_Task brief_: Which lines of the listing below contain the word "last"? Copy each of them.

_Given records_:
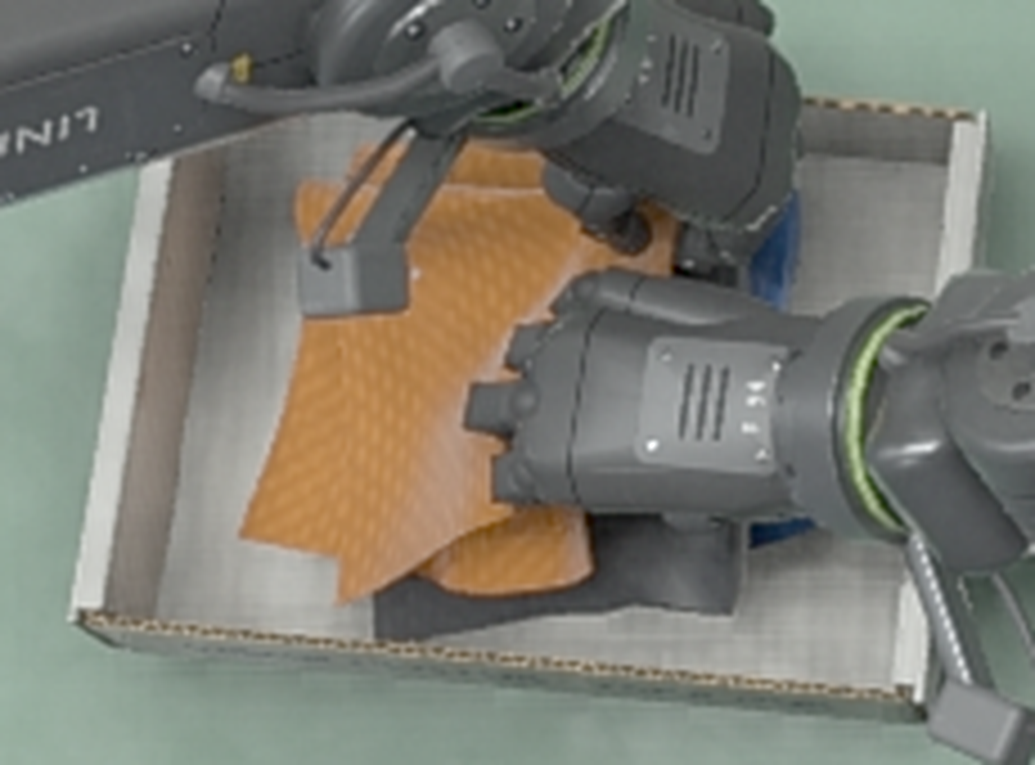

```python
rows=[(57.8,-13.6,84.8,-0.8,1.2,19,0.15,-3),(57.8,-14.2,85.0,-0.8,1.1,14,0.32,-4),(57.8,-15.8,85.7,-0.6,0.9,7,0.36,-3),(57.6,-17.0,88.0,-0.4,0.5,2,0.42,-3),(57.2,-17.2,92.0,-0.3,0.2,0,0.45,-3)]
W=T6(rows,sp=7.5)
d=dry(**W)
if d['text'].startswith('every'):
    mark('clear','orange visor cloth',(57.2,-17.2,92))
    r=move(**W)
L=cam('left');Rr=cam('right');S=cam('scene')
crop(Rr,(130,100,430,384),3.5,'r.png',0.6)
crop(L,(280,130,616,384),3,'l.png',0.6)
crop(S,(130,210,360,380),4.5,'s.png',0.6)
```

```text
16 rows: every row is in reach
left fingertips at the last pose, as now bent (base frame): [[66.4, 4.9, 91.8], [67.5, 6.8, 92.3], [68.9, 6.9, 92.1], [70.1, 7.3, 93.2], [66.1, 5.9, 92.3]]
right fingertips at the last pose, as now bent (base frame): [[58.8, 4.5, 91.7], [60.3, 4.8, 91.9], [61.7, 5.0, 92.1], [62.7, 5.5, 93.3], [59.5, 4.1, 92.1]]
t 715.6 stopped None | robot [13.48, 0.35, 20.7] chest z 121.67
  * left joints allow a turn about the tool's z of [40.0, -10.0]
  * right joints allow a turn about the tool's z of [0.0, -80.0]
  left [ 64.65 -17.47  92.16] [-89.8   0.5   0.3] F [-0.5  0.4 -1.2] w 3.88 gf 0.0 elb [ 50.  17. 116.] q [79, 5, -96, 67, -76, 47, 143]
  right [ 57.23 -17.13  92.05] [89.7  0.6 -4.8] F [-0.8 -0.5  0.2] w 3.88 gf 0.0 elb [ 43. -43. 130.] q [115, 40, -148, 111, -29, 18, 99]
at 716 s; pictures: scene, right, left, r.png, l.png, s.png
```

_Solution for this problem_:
left fingertips at the last pose, as now bent (base frame): [[66.4, 4.9, 91.8], [67.5, 6.8, 92.3], [68.9, 6.9, 92.1], [70.1, 7.3, 93.2], [66.1, 5.9, 92.3]]
right fingertips at the last pose, as now bent (base frame): [[58.8, 4.5, 91.7], [60.3, 4.8, 91.9], [61.7, 5.0, 92.1], [62.7, 5.5, 93.3], [59.5, 4.1, 92.1]]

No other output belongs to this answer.